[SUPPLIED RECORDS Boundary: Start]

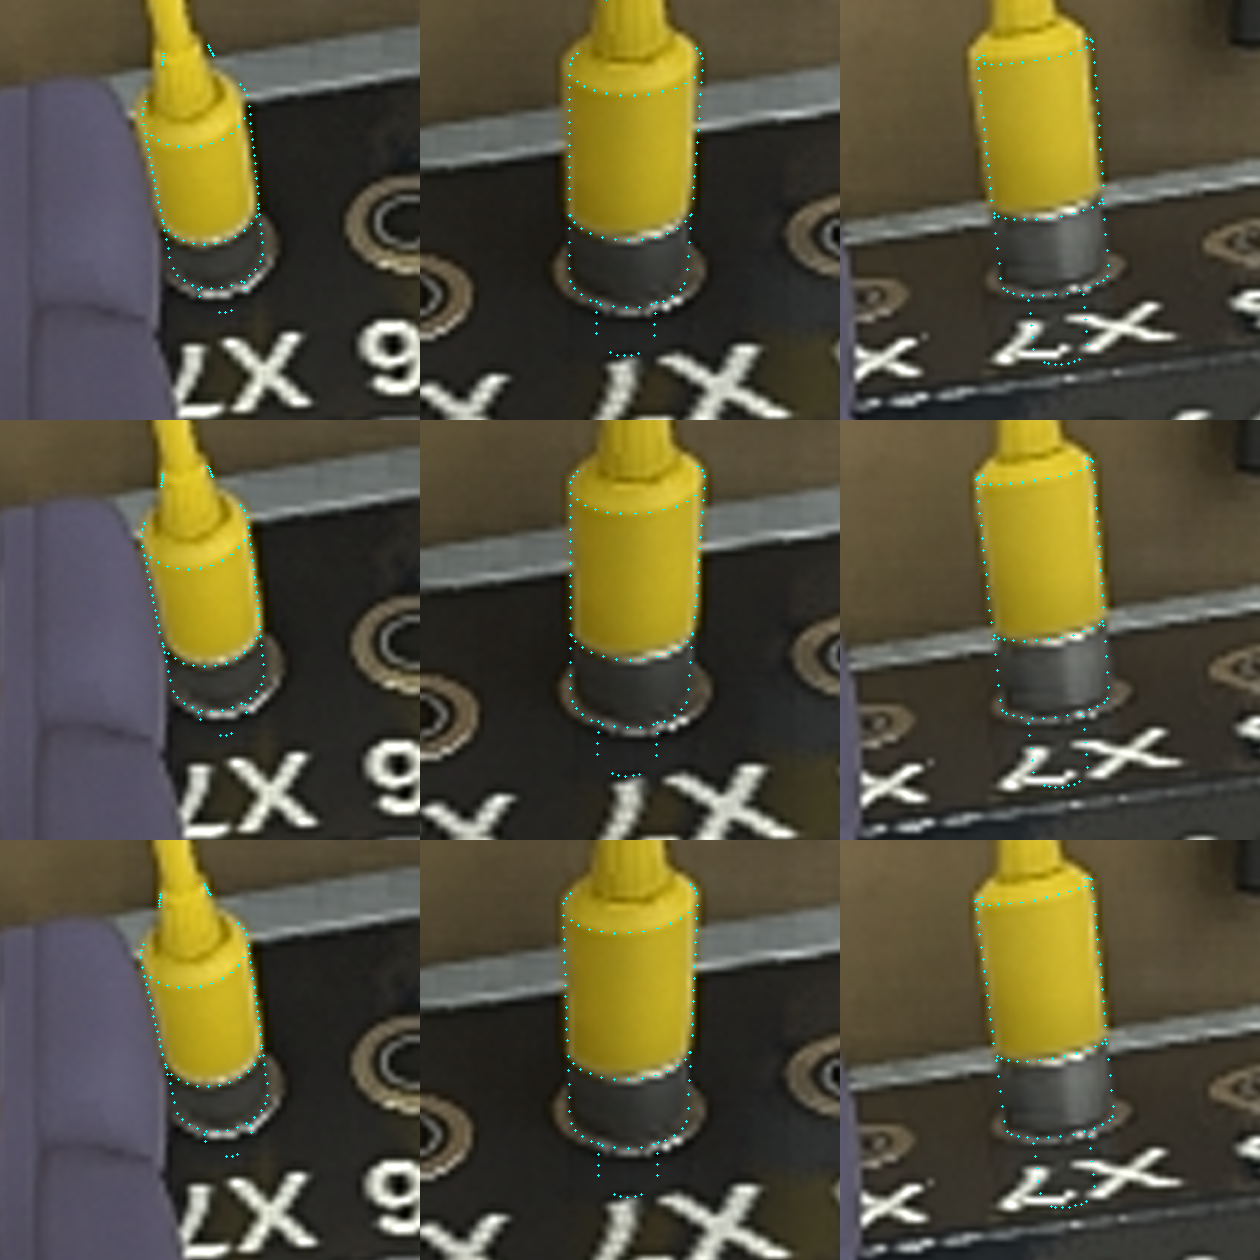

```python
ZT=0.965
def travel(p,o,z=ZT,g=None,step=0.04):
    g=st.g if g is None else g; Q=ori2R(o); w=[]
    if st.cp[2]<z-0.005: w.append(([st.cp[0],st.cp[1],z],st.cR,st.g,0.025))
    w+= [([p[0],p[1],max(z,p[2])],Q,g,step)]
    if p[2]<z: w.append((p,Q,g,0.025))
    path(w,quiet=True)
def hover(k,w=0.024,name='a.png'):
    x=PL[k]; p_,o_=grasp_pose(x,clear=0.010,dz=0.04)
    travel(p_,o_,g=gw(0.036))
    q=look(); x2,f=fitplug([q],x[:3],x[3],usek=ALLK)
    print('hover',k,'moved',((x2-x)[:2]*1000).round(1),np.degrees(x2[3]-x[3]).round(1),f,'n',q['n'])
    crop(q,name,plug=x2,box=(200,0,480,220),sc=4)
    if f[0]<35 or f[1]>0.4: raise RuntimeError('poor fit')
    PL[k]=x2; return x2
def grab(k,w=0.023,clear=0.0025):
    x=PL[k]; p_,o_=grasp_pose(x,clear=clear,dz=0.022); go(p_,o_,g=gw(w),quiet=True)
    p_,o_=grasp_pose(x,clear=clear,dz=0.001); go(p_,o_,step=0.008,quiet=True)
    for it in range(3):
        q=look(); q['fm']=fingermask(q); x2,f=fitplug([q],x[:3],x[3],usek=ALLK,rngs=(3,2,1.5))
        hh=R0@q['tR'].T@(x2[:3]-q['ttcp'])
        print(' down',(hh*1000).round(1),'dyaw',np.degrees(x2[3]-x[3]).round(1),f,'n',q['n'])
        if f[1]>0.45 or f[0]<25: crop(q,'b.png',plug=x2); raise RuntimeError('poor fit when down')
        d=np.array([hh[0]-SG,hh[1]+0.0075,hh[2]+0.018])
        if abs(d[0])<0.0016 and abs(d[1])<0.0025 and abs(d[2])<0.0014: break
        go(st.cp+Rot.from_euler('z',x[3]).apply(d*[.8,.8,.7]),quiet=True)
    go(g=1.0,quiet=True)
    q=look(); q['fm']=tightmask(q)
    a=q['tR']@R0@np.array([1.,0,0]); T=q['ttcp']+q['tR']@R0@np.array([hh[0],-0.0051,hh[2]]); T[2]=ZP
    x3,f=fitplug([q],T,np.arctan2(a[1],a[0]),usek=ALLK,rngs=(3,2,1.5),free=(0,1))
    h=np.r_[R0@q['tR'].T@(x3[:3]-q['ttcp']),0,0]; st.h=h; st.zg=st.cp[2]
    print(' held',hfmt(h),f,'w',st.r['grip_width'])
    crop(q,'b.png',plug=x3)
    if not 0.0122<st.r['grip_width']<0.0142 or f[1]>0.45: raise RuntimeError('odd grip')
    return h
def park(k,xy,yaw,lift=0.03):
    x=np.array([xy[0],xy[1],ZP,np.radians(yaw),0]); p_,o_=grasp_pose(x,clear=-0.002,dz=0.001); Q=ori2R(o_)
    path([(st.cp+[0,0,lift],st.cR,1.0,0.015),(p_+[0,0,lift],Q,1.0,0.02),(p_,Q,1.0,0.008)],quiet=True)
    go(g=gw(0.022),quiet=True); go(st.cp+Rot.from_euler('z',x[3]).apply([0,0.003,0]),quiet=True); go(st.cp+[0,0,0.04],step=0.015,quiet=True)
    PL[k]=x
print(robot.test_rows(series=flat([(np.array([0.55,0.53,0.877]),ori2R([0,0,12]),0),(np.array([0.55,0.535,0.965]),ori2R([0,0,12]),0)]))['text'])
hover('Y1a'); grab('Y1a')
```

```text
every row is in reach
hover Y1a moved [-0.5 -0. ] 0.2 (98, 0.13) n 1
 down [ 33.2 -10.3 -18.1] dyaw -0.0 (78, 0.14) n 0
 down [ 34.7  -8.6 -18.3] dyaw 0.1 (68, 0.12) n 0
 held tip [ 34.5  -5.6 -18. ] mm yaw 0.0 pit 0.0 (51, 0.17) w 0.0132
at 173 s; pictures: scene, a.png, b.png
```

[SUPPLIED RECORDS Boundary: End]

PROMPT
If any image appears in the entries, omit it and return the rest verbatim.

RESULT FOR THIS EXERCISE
```python
ZT=0.965
def travel(p,o,z=ZT,g=None,step=0.04):
    g=st.g if g is None else g; Q=ori2R(o); w=[]
    if st.cp[2]<z-0.005: w.append(([st.cp[0],st.cp[1],z],st.cR,st.g,0.025))
    w+= [([p[0],p[1],max(z,p[2])],Q,g,step)]
    if p[2]<z: w.append((p,Q,g,0.025))
    path(w,quiet=True)
def hover(k,w=0.024,name='a.png'):
    x=PL[k]; p_,o_=grasp_pose(x,clear=0.010,dz=0.04)
    travel(p_,o_,g=gw(0.036))
    q=look(); x2,f=fitplug([q],x[:3],x[3],usek=ALLK)
    print('hover',k,'moved',((x2-x)[:2]*1000).round(1),np.degrees(x2[3]-x[3]).round(1),f,'n',q['n'])
    crop(q,name,plug=x2,box=(200,0,480,220),sc=4)
    if f[0]<35 or f[1]>0.4: raise RuntimeError('poor fit')
    PL[k]=x2; return x2
def grab(k,w=0.023,clear=0.0025):
    x=PL[k]; p_,o_=grasp_pose(x,clear=clear,dz=0.022); go(p_,o_,g=gw(w),quiet=True)
    p_,o_=grasp_pose(x,clear=clear,dz=0.001); go(p_,o_,step=0.008,quiet=True)
    for it in range(3):
        q=look(); q['fm']=fingermask(q); x2,f=fitplug([q],x[:3],x[3],usek=ALLK,rngs=(3,2,1.5))
        hh=R0@q['tR'].T@(x2[:3]-q['ttcp'])
        print(' down',(hh*1000).round(1),'dyaw',np.degrees(x2[3]-x[3]).round(1),f,'n',q['n'])
        if f[1]>0.45 or f[0]<25: crop(q,'b.png',plug=x2); raise RuntimeError('poor fit when down')
        d=np.array([hh[0]-SG,hh[1]+0.0075,hh[2]+0.018])
        if abs(d[0])<0.0016 and abs(d[1])<0.0025 and abs(d[2])<0.0014: break
        go(st.cp+Rot.from_euler('z',x[3]).apply(d*[.8,.8,.7]),quiet=True)
    go(g=1.0,quiet=True)
    q=look(); q['fm']=tightmask(q)
    a=q['tR']@R0@np.array([1.,0,0]); T=q['ttcp']+q['tR']@R0@np.array([hh[0],-0.0051,hh[2]]); T[2]=ZP
    x3,f=fitplug([q],T,np.arctan2(a[1],a[0]),usek=ALLK,rngs=(3,2,1.5),free=(0,1))
    h=np.r_[R0@q['tR'].T@(x3[:3]-q['ttcp']),0,0]; st.h=h; st.zg=st.cp[2]
    print(' held',hfmt(h),f,'w',st.r['grip_width'])
    crop(q,'b.png',plug=x3)
    if not 0.0122<st.r['grip_width']<0.0142 or f[1]>0.45: raise RuntimeError('odd grip')
    return h
def park(k,xy,yaw,lift=0.03):
    x=np.array([xy[0],xy[1],ZP,np.radians(yaw),0]); p_,o_=grasp_pose(x,clear=-0.002,dz=0.001); Q=ori2R(o_)
    path([(st.cp+[0,0,lift],st.cR,1.0,0.015),(p_+[0,0,lift],Q,1.0,0.02),(p_,Q,1.0,0.008)],quiet=True)
    go(g=gw(0.022),quiet=True); go(st.cp+Rot.from_euler('z',x[3]).apply([0,0.003,0]),quiet=True); go(st.cp+[0,0,0.04],step=0.015,quiet=True)
    PL[k]=x
print(robot.test_rows(series=flat([(np.array([0.55,0.53,0.877]),ori2R([0,0,12]),0),(np.array([0.55,0.535,0.965]),ori2R([0,0,12]),0)]))['text'])
hover('Y1a'); grab('Y1a')
```

```text
every row is in reach
hover Y1a moved [-0.5 -0. ] 0.2 (98, 0.13) n 1
 down [ 33.2 -10.3 -18.1] dyaw -0.0 (78, 0.14) n 0
 down [ 34.7  -8.6 -18.3] dyaw 0.1 (68, 0.12) n 0
 held tip [ 34.5  -5.6 -18. ] mm yaw 0.0 pit 0.0 (51, 0.17) w 0.0132
at 173 s; pictures: scene, a.png, b.png
```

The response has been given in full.